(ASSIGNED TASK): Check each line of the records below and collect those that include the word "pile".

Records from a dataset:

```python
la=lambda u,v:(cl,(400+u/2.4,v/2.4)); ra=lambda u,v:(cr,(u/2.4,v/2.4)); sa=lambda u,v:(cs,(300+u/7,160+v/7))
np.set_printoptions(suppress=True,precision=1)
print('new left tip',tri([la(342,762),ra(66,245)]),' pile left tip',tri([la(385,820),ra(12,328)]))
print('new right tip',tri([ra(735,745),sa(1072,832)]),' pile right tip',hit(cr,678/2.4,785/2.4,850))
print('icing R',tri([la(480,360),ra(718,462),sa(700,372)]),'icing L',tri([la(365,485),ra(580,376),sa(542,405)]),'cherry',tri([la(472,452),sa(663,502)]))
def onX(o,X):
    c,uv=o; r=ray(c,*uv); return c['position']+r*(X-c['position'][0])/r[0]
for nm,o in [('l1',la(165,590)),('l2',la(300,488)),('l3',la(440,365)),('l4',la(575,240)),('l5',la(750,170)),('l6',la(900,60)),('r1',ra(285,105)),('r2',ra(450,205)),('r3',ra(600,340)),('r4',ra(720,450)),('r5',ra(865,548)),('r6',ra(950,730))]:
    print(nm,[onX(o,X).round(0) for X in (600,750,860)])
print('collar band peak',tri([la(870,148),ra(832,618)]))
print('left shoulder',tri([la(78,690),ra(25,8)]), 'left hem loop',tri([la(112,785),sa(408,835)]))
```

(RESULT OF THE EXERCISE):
print('new left tip',tri([la(342,762),ra(66,245)]),' pile left tip',tri([la(385,820),ra(12,328)]))
print('new right tip',tri([ra(735,745),sa(1072,832)]),' pile right tip',hit(cr,678/2.4,785/2.4,850))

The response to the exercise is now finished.